I was explaining this at a dinner party Neels and I had been invited to the following Saturday. The host was one of the most important businessmen in Cape Town, a pillar of the English-speaking community and a big advertiser. The hostess, who was a real Kaffir-basher, was shocked by my action. She said I was stupid to trust a maid, especially one I didn’t know, and I would be lucky to see that money again. In fact, Doris would probably disappear that very weekend. She implied that it was people like me that were responsible for the ill discipline and licentiousness among black South Africans.

I said that Doris looked trustworthy, and that even if she wasn’t, she and her brother could probably use the twenty rand better than I could. The hostess turned red; she didn’t like the fact that I was American and criticizing her country. They get so defensive.

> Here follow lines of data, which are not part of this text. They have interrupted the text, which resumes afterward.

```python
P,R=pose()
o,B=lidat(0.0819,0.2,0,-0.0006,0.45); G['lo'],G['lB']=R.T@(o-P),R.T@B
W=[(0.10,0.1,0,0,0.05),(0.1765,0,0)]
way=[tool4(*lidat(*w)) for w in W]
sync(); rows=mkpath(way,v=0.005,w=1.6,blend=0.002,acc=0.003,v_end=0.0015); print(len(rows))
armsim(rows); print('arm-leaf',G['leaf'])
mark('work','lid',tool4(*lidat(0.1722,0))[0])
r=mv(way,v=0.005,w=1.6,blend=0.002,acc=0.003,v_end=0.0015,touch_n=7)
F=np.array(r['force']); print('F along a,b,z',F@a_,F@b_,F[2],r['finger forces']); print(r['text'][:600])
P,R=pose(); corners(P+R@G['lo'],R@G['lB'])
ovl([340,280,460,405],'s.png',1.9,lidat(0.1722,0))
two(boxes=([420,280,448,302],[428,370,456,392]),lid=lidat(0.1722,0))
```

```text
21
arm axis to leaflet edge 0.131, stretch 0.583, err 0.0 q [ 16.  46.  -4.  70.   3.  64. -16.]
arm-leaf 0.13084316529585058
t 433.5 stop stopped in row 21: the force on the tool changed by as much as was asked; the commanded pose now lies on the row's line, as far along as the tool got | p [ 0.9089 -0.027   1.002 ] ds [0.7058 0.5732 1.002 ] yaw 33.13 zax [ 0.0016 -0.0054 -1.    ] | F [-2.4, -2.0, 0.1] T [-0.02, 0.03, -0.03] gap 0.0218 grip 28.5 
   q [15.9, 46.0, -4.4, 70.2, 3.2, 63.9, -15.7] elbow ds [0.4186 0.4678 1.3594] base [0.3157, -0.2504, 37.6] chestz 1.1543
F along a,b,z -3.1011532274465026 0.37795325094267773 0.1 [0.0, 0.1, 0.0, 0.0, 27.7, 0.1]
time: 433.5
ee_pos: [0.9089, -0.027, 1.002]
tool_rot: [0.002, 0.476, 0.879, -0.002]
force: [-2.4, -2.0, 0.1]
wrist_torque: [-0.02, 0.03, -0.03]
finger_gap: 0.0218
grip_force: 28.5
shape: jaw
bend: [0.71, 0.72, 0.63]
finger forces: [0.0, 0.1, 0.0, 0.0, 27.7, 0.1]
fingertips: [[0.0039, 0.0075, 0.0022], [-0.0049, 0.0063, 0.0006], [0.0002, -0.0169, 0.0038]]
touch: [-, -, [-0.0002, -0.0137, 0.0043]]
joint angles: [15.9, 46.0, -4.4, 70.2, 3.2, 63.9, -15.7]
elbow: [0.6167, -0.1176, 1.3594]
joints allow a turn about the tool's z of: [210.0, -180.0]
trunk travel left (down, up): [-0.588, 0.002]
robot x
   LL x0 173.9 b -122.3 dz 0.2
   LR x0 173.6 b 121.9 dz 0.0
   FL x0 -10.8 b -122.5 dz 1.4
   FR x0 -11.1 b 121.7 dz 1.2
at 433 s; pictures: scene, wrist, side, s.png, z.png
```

“You don’t understand,” she said. “Your blacks are not like ours.”

“I don’t have any blacks. Neither do you,” I said.

She scowled. “Are you some kind of communist?”

“I would be happy to admit to being a communist if you’ll admit to being a Nazi,” I replied. Not exactly subtle.

Her jaw dropped. Then she turned to her husband. “Geoffrey! I won’t have this woman in my house. Can you see her out, please?”

Our husbands broke us up and we stayed at the table under a frosty truce until the coffee was served. Afterwards Neels gave me a lecture. He said it was quite simple: he couldn’t run his newspapers if I talked to people like that. He also said that it would compromise his position if I were seen with known radicals, black or white. I understood what he was saying. I had come totally to believe in his strategy for changing things. The work of the Mail and his other papers was too important for me to jeopardize for the sake of gestures which had no benefit beyond salving my conscience. Since then, I’ve pretty much stuck to the pact. I’ve been tempted over the years to help the cause; I’ve received tentative approaches from people, but I’ve always rebuffed them, and I’ve always explained why. Most people seem to understand. I guess I’ve thrown my energies into charities over the years: the literacy projects, the scholarships for black and colored students, and the clinics. I have made some small difference that way.

But now trouble has come looking for me. Is it really a result of my visit to Libby Wiseman, or is it Zan’s presence in our house? Perhaps it’s something to do with the Laagerbond. I assumed that I had Neels’s protection, but has he removed that now? I’m an American citizen. Doesn’t that make me untouchable? Or does it make me a spy?